I already mentioned that only 26% of university presidents. You get the picture.
Where are women doing 'better'? An Education Week article titled "Women on par with men in principalships" tells us:
"Looking at data for the 2007-08 school year, the report shows that 50 percent of public school principals and 53 percent of private school principals were female that year."
But that doesn't look all that good when you consider that
men made up less than a quarter of the public school teachers, the pool from which principals are drawn.*
While women might not get top head chef positions,
according to QSR (Quick Service Restaurant) magazine in 2011
"more than 50 percent of restaurants are now owned by women"
And the book Supervision in The Hospitality Industry* tells us that
"more than two-thirds of the supervisors in the food service industry are women"
Which makes sense, but is a dubious achievement, because the New Republic lists the food service industry as the lowest paid in the nation.
When you consider that just over 50% of the population is women, these numbers show that more is going on than "they aren't as good." There are paths to many jobs that women haven't been able to get on. Many commercial pilots, for example, got their training in the military when women weren't allowed those jobs. Trade apprenticeships didn't take women. And so on.
But think about this. Until very recently, every married man was married to a woman. And many, if not most, had daughters. They all had mothers. Yet they continued to make decisions and to support a system that made the women in their lives second class citizens.
This is deeply embedded in our psyches, and we still have a lot of self-reflection to do. This campaign has started some of that. Just as no one expected Nixon to start the US talking to China, no one expected Trump to start us talking about the prevalence of sexual assaults. (A key difference was that Nixon went to China consciously and purposely.)
But when anyone says they can't vote for Clinton because she's not honest, or because of emails, or the Clinton Foundation, start asking them about what they know about male candidates of the past and the baggage they had. Ask them specifically what they know about her dishonesty, or is it just a word they associate with her. Then ask them about their fathers' treatment of women. Ask them about their fathers' attitude about family. Their own ideas about families. You might prepare by reading what George Lakoff says on that. Go down to where he talks about conservative and liberal conceptions of family.

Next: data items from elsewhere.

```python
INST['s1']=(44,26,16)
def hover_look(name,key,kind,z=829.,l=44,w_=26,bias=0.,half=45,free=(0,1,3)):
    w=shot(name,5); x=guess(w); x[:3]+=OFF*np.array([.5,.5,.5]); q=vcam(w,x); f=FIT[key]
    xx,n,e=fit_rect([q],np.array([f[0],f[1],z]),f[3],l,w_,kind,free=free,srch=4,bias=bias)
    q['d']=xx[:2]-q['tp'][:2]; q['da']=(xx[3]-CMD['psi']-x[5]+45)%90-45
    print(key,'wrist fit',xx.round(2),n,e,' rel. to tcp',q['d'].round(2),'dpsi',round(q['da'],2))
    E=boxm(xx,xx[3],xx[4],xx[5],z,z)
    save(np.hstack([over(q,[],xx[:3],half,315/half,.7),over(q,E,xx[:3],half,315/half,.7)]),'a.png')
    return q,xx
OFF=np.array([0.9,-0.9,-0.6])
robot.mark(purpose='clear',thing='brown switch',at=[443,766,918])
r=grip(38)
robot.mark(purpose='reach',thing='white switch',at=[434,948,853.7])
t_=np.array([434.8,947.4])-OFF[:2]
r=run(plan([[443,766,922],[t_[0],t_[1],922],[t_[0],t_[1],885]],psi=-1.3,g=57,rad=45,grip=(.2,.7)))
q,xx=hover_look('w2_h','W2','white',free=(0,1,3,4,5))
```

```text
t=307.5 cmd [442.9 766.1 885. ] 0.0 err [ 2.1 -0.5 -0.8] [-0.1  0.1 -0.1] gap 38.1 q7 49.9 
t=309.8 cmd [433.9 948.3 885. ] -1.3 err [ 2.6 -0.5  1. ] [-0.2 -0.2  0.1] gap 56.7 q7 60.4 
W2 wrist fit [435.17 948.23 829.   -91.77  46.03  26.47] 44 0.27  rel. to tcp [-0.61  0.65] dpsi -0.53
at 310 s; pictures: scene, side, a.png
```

You can also see Deborah Tannen's take on the election before the Democratic primary was over.
And here she's discusses the interruptions in the first debate.

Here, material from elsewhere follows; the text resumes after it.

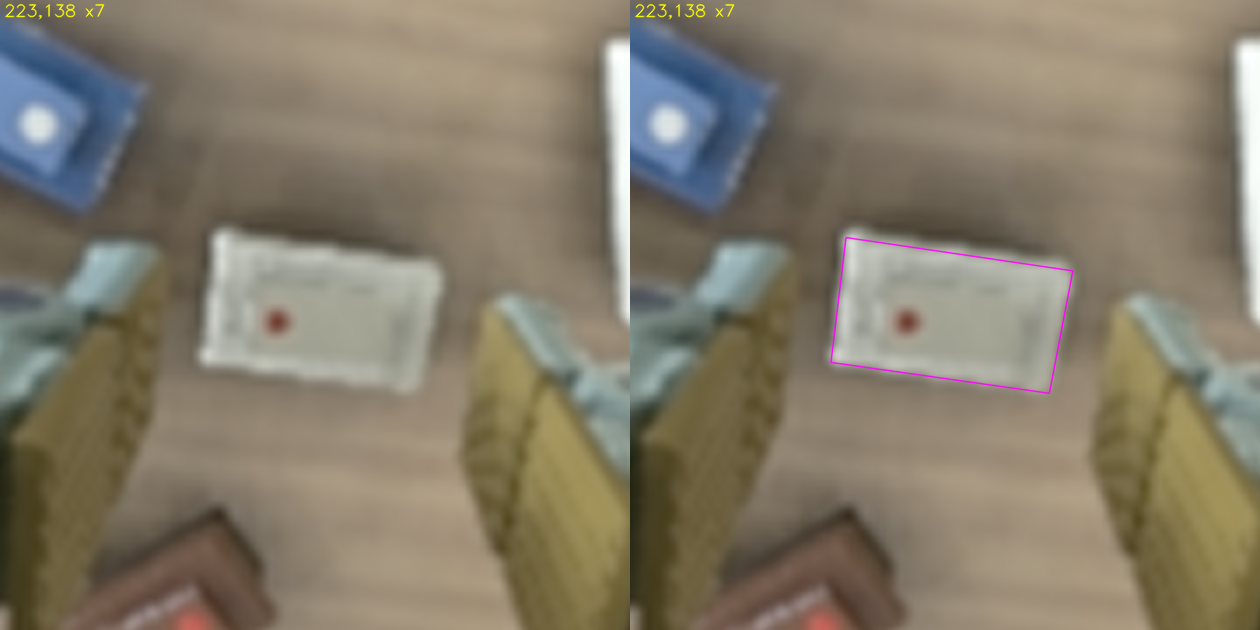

I'm reasonably confident that Clinton is going to win, but I shouldn't have any doubts about it given the qualifications of these two candidates. And if you think things got bad when we elected a Black president, just wait until we have a woman president. All the misogyny that's bottled up will come exploding out. And only when it's all out in the open for everyone to see, will we be able to process it and move on.
Again, sorry seems a little disjointed, but the world I'm writing about is also disjointed. There's no simple cause and effect. Lots of factors play roles in this first US election with a woman as a candidate from a major party.
*I'd note that in 1970 I taught 5th grade for a year in Los Angeles. I was one of very few male teachers, though the principal and the vice principal were both male. One day, the vice principal invited me to go to an event for male teachers. He explained that this was the route to become a principal.